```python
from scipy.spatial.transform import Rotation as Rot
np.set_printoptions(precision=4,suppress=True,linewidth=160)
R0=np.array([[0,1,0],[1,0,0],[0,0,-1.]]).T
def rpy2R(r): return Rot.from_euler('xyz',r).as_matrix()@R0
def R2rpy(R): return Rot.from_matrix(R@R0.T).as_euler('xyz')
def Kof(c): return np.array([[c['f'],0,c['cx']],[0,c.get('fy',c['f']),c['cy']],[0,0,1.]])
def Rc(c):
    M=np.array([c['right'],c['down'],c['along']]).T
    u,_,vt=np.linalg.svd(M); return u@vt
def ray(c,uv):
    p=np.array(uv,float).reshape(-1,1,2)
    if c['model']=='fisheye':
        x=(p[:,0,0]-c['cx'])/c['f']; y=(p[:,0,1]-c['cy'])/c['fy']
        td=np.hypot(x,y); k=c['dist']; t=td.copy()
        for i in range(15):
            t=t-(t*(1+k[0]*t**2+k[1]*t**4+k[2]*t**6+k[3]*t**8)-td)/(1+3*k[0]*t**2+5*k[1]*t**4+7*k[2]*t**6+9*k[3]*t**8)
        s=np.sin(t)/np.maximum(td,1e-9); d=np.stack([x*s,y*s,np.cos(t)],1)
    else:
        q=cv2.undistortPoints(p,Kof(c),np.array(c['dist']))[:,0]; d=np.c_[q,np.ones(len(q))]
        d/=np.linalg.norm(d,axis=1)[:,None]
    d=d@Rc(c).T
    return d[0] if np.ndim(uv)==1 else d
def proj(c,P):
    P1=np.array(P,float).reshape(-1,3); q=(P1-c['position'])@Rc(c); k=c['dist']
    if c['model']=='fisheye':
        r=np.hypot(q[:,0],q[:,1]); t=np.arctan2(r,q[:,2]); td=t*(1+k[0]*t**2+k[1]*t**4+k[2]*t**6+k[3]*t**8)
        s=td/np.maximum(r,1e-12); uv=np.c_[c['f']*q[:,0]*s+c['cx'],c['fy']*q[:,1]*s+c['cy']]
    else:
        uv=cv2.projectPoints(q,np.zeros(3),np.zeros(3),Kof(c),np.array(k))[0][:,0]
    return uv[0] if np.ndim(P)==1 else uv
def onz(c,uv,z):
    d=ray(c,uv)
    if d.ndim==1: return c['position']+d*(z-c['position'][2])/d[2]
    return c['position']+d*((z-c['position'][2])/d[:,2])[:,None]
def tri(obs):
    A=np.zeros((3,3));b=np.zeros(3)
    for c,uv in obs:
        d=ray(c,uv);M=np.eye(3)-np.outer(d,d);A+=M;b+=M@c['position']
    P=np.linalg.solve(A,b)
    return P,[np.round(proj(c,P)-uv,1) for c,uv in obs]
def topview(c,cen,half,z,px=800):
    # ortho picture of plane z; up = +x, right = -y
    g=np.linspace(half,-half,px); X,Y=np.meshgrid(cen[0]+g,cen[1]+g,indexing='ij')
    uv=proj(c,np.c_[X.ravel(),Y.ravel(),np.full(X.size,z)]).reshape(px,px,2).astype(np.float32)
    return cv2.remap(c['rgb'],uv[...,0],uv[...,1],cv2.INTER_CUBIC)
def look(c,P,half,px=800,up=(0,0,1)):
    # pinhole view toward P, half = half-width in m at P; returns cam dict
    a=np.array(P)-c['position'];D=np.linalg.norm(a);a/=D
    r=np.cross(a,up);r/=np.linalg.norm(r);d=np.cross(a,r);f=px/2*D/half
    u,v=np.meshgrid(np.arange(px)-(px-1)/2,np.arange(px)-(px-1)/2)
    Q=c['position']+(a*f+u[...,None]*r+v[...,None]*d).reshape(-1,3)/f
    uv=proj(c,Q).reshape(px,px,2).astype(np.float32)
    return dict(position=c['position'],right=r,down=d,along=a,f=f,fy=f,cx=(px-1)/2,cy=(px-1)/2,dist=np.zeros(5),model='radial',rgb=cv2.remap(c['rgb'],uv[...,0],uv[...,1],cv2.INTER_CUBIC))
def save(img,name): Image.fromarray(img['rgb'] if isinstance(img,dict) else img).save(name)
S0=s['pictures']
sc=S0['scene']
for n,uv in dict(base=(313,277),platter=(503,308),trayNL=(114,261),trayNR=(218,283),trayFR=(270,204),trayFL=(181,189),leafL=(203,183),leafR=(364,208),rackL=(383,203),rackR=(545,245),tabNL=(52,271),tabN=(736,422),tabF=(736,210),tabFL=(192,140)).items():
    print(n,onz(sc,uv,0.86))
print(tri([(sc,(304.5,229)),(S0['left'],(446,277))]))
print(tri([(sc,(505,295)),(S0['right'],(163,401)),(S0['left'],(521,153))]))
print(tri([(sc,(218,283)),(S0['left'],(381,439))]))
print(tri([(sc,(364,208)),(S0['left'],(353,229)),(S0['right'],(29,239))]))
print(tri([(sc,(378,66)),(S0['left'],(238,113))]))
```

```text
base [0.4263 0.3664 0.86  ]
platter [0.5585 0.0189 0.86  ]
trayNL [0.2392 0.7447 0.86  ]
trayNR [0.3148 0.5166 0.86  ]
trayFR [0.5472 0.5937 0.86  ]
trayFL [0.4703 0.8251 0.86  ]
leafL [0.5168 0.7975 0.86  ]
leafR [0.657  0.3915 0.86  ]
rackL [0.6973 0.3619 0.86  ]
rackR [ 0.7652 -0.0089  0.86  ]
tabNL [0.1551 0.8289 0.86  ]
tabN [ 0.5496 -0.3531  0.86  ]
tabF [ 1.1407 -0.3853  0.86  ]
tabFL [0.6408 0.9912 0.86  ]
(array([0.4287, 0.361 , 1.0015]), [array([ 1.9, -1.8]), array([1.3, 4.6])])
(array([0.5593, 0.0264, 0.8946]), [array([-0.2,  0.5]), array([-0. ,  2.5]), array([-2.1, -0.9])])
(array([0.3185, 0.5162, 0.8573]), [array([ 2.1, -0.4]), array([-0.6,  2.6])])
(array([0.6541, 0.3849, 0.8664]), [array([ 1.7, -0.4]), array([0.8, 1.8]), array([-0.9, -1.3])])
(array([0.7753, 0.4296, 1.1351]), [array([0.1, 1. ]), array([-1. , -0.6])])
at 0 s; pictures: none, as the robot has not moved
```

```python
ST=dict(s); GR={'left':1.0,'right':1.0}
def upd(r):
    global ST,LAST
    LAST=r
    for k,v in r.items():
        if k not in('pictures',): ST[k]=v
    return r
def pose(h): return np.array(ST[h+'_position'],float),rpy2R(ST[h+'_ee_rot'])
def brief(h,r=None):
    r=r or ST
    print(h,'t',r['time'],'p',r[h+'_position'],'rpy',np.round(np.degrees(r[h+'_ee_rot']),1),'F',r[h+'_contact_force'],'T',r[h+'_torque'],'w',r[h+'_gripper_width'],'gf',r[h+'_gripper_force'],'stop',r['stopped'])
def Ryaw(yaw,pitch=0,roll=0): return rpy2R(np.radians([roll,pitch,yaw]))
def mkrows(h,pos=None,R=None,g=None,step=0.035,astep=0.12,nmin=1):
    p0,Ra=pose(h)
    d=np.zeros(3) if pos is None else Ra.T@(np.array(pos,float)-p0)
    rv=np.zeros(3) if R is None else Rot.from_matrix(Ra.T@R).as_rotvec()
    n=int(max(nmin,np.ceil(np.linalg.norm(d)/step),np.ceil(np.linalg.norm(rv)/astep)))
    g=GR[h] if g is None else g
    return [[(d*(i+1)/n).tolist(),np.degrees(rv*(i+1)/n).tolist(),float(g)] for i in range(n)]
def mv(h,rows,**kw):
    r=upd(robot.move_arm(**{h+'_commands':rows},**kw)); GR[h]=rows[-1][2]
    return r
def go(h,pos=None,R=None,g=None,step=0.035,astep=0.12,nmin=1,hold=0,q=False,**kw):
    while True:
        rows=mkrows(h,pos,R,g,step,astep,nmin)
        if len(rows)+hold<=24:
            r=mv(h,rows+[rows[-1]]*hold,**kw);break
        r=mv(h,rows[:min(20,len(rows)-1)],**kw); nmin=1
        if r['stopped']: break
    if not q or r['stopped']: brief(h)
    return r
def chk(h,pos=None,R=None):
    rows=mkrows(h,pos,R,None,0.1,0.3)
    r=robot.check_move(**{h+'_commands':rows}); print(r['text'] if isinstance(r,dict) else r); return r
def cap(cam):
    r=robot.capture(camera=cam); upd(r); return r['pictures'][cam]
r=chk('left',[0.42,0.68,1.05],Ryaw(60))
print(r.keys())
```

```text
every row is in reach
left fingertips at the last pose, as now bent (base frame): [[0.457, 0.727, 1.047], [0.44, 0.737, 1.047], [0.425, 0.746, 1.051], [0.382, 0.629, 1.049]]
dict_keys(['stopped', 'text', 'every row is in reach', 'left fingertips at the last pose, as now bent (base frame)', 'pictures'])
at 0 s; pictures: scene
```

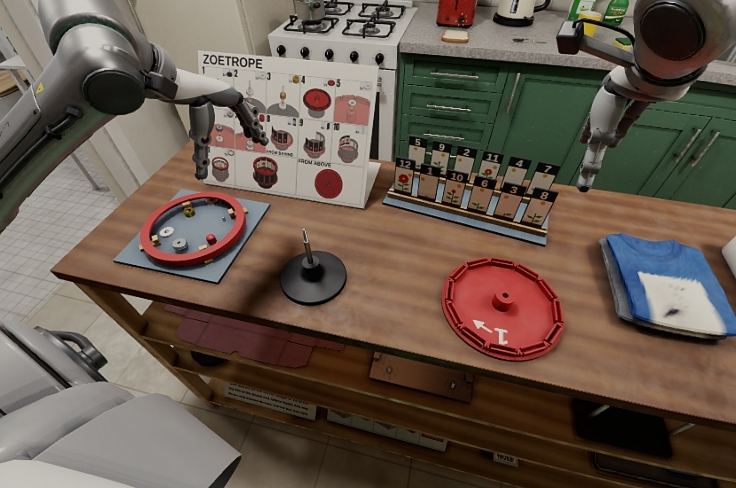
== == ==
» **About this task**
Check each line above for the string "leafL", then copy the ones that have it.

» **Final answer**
for n,uv in dict(base=(313,277),platter=(503,308),trayNL=(114,261),trayNR=(218,283),trayFR=(270,204),trayFL=(181,189),leafL=(203,183),leafR=(364,208),rackL=(383,203),rackR=(545,245),tabNL=(52,271),tabN=(736,422),tabF=(736,210),tabFL=(192,140)).items():
leafL [0.5168 0.7975 0.86  ]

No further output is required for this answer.